Куда уходит шахта, куда можно попасть на этом лифте, полицию, конечно, тоже интересовало. Лесенки, оставшиеся от водолазных экспедиций, Озолс предусмотрительно убрал из будки. Опускал лифт на глазах полицейских. Внутрь сунуться они, правда, не решились. Утопленника доставал заводской пожарник. И ведь не упал с лифтом вместе. А эти не рисковали – только присутствовали, фотографировали, составляли протокол Конечно, промерили, на какую глубину может опустить кабину механизм того сиволапого идиота, осматривали механизм самого подъёмника, сфотографировали все немецкие надписи. Цифру предельной глубины спуска – тридцать пять метров – занесли в протокол и заставили его подписать. Ничего другого не оставалось, хотя ни подвалов такой глубины, ни канализации, никаких других инженерных коммуникаций на такой отметке он себе не представлял. Действительно, шахта. Что же могли тут добывать? Или прятать? Строили подземный завод? О таких вещах во времена Второй мировой он слышал, но в Европе и не в городе, каком бы то ни было. В горах – бывало, где-нибудь в Альпах, а уж здесь, в мокрой Прибалтике, да в столичном предместье…
… Вспомнив ту зиму, он поёжился и медленно, мелкими глоточками, выпил налитый на донышко большой рюмки коньяк. Выпил и сразу налил ещё. Коньяк должен греться в руке. Закусил ломтиком лимона с сахаром. Хватит ресторанов. Он чувствовал, что пресытился шумом, танцами, мглой сигаретного дыма, вазелиновой услужливостью официантов. Хорошо, когда тихо, чисто, нет грязной брезентухи и мокрых железок. Когда буфет и столик позапрошлого века, из массивного ореха, кресло дышит и поскрипывает настоящей кожей, и солнечный луч дробится в витражной буфетной дверце на цветную мозаику. Когда тепло по всем жилкам не только от коньяка, но и от того, что оказалось в ящике…

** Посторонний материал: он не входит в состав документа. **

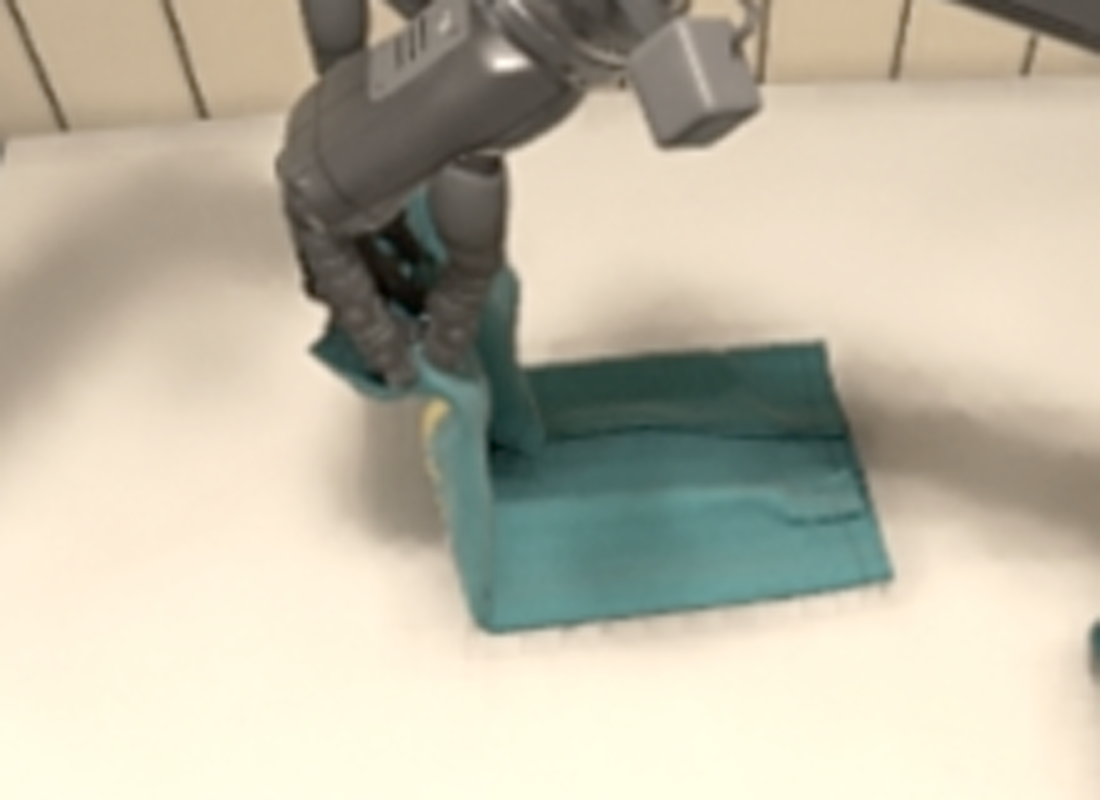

…А зима всё набирала силу, замёрз даже Вентспилсский порт, правительство просило помощи у России – только Россия держала на Балтике ледоколы. Об этом ему со смешками рассказывали спасатели-портовики. Теперь отношения с ними надо было поддерживать. Подмазывать, чтобы ехало. Чтобы не вздумали проговориться про водолазное снаряжение. Слава богу, что в деле, заведённом полицией – о несчастном случае, повлекшем гибель одного неизвестного лица – он фигурировал как эксперт, технический эксперт, даже не просто свидетель, а облечённый особыми полномочиями. А в другом деле, с материалами которого его знакомили штатские – о преступлениях оккупантов против конвенции о правах военнопленных в период Второй мировой войны – как просто свидетель. И наконец безупречно корректный полицейский, к которому он был очередной раз вызван, придвинул к нему лист бумаги – постановление о прекращении дела:
– Распишитесь.
Озолс расписался.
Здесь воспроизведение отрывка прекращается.